О деятельности Даля-натуралиста в Оренбурге свидетельствует его переписка с академиком Ф.Ф. Брандтом. Письма на немецком языке находятся в Петербурге — в Петербургском филиале Архива Российской Академии наук (10 писем Даля) и в Пушкинском доме (4 письма Брандта).

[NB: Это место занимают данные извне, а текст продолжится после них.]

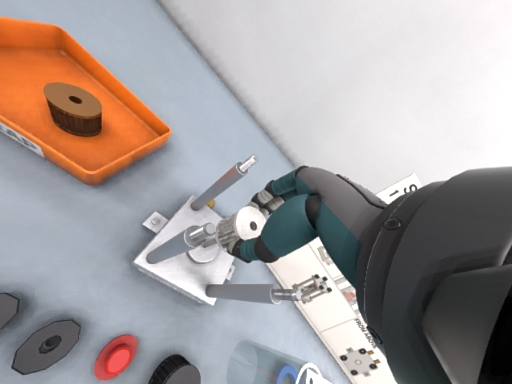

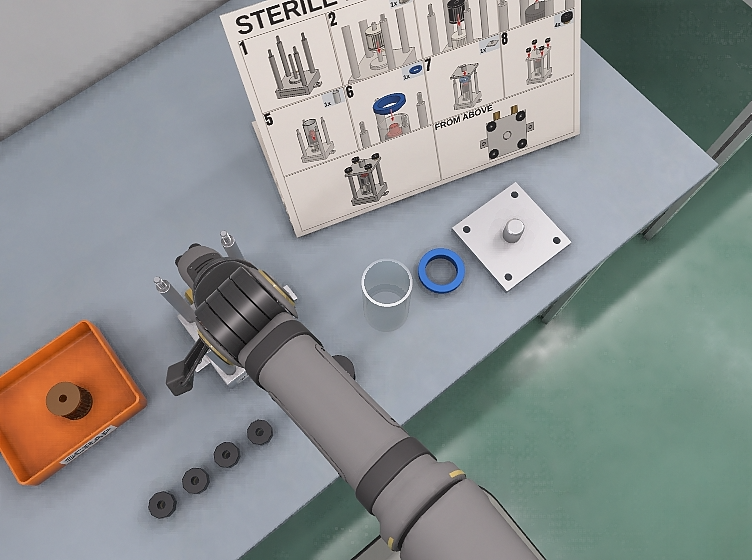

Фёдор Фёдорович Брандт (Iohann Friedrich Brandt, 1879-1802) учился, а затем преподавал в Берлинском университете, где в 1826 г. получил степень доктора медицины. Когда Петербургская Академия наук решила создать — на базе коллекций основанной в 1727 г. Кунсткамеры — самостоятельный Зоологический музей, его пригласили на должность директора. Под руководством Ф.Ф. Брандта, занимавшего этот пост до конца жизни, Зоологический музей Петербургской Академии наук стал не только одним из богатейших естественнонаучных музеев мира, но и крупным центром исследований в области биологии.